Ava pulled out the clear plastic bag and two rubber bands from her pocket then wiped the bag clean of any fingerprints. Her feet were sodden, but she didn’t notice as she carefully pulled the bag over the hand and gently secured it at the wrist with the rubber band, disliking the feel of the lifeless form. She then quickly secured the area around the hand with a pebble corral, stone on stone, until the water flowed either side of it and no longer troubled the flesh. The rest of Bryan’s body rested on land, sheltered under the bridge. Bryan was at least still recognisably Bryan, not the shredded mess of Mickey Grant, but that was set to change if she didn’t get a move on. She rinsed her hands in the stream and, even though she knew The Rabbit’s Prayer wasn’t good enough, she murmured it anyway – it was the only prayer she truly trusted.

A lowing close behind made her whirl around. The cows had silently approached, were on the verge of crowding, unsure of her presence.
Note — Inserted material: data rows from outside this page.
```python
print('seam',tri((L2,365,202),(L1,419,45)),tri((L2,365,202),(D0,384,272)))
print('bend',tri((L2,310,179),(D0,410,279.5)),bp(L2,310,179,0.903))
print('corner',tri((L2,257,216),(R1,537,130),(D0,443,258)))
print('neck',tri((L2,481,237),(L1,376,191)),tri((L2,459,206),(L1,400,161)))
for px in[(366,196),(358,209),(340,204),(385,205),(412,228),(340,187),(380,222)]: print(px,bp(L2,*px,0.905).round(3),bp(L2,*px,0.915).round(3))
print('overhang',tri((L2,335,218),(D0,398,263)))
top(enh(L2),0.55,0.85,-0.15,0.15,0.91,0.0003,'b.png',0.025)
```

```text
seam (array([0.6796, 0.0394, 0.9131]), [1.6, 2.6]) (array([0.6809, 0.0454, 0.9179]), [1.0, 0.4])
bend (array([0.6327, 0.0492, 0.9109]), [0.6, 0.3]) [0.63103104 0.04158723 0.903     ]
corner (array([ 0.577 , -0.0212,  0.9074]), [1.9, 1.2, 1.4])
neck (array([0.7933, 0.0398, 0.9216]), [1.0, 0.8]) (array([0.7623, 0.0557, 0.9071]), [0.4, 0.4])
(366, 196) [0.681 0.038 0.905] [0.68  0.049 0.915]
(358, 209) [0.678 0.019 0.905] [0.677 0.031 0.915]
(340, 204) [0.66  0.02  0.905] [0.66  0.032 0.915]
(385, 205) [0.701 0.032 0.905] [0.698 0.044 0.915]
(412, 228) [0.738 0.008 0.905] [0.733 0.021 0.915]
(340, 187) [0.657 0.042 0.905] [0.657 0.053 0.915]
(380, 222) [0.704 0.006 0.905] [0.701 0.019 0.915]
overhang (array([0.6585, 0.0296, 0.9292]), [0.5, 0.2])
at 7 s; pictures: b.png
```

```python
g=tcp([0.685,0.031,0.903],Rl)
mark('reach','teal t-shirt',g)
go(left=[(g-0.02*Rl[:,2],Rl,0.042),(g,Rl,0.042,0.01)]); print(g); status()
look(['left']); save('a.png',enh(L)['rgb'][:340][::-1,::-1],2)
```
They wouldn’t stampede and trample her if she remained calm, but it was another incentive to leave immediately. She waded through the water to the opposite bank and noticed the peculiar footprints in the drying mud, so she sidestepped to avoid them, crouched then sprang up the bank, grabbing at dry grass to haul herself into the opposite field. She squelched to the gap in the barbed wire and slunk beneath on all fours, careful not to let the spikes gouge skin and hair.

She ran over to John and drew him further into the trees, her shoes squeaking with the wet. A car zoomed by without slowing, and they watched it speed around the corner and disappear. ‘It’s Bry,’ said Ava.

John turned from her and vomited his alphabet spaghetti lunch in one brutal heave.

‘Are you sure it’s Bryan?’ he asked shakily.

‘I’m sure,’ said Ava. ‘We need to call the police right now.’

Ava told him about the plastic bag, and stones, how she’d created a corral in a bid to preserve evidence on Bry’s disintegrating hand. She threaded her arm through his, and together they marched towards the main road.

Next to The Longbridge pub was a telephone box, one of the new metal ones. Cars rushed to and fro but there were still few people about. Before they stepped on to the main path, Ava pulled John to one side.

‘You’re making the phone call,’ she said in a tone that allowed no debate.

‘What?’ John looked horrified.

‘If Miss Misty speaks then that’s going to look suspicious. They won’t believe I’ve found two bodies . . . ’

I can’t believe you’ve found two bodies!’ said John.

‘If I use my real voice, Delahaye might recognise it. So, you’ll speak, but you repeat exactly what I say, OK? Just concentrate on that and you’ll be fine.’ Ava’s patience was waning. ‘John?’

John nodded reluctantly.

They crossed the road at the pedestrian crossing, giving both of them time to process and accept.

Huddled tightly together in the telephone box, Ava said, ‘Ready?’